- - Sunday, April 8, 2012

Matt Damon is hunting for some “great character faces” for a feature film he is making with director Gus Van Sant said to be critical about fracking for natural gas.

In a notice seen Friday on the website of the Pittsburgh Film Office in Philadelphia, the casting team of “Promised Land” announced an open audition for paid extras on Saturday at a local convention center.

“We are especially searching for great character faces, farmer looks, senior citizens, baseball players, upscale men and women with formal wear, teens and kids,” it said.

“Promised Land” stars Mr. Damon - who Mr. Van Sant directed in “Good Will Hunting” - in a story he co-wrote about a businessman who “experiences life-changing events after arriving in a small town,” the IMDb.com website said.

Filming gets under way April 23, according to a Facebook page set up by the casting team in Pennsylvania, where fracking for gas is under way.
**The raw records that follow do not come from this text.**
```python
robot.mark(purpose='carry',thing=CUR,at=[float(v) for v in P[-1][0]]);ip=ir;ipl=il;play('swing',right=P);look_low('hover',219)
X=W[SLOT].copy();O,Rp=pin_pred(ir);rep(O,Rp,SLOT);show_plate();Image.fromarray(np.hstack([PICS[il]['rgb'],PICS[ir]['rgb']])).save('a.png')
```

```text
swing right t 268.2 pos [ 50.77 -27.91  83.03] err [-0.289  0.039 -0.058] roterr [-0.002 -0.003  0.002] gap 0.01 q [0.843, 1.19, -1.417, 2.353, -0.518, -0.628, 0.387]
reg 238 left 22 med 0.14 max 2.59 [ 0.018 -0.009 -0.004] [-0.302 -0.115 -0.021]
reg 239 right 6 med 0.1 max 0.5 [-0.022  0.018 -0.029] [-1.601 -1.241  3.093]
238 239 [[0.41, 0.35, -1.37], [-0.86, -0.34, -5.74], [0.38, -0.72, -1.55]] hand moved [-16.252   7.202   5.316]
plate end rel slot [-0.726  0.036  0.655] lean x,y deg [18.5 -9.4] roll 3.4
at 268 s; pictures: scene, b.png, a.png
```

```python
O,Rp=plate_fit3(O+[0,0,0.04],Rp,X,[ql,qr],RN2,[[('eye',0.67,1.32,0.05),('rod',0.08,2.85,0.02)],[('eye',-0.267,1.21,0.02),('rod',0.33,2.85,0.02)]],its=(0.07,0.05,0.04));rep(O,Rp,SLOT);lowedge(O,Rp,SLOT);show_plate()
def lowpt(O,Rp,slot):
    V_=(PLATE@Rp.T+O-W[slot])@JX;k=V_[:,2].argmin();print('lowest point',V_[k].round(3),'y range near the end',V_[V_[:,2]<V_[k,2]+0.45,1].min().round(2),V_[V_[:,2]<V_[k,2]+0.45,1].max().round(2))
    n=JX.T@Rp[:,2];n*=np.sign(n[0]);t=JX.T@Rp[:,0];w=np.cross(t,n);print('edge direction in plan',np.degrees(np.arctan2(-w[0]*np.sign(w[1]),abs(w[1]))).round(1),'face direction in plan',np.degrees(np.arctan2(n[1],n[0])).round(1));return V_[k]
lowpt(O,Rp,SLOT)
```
Earlier this week, in the home stretch of their fundraising campaign on Kickstarter, the makers of pro-fracking film “Frack Nation” stated that “Promised Land” would be “an anti-fracking Hollywood blockbuster.”

Spokesmen for Mr. Damon and his project could not be reached for comment.

Fracking, or hydraulic fracturing, is a controversial process by which high-pressure injections of water, sand and chemicals are used to blast through rock to release oil and gas trapped inside.

Pennsylvania filmmaker Josh Fox raised concerns about fracking’s disputed impact on the environment, particularly underground sources of water, in his Oscar-nominated 2010 documentary “Gasland.”

Potential jurors in Hudson case asked about singer

Jennifer Hudson takes center stage in a questionnaire that potential jurors are being asked to fill out to determine if they will be allowed to decide whether or not a man is guilty in the slayings of the singer’s mother, brother and nephew.

Nine of the 66 questions released to the Associated Press and other media outlets Friday dealt with Miss Hudson’s career in movies, television and as an author.

Prospective jurors were asked if they have ever watched “American Idol,” the television show that brought Miss Hudson to fame, or if they saw “Dreamgirls,” the motion picture for which she won an Academy Award. They also were asked if they’d ever seen her perform or read her book, “I Got This: How I Changed My Ways and Lost What Weighed Me Down.”

Legal experts say the reason is simple: Attorneys need to get a sense of whether Miss Hudson’s fame could sway those who will ultimately be selected to sit on the jury.

All those television and movie appearances could create a familiarity that poses a danger to criminal defendants.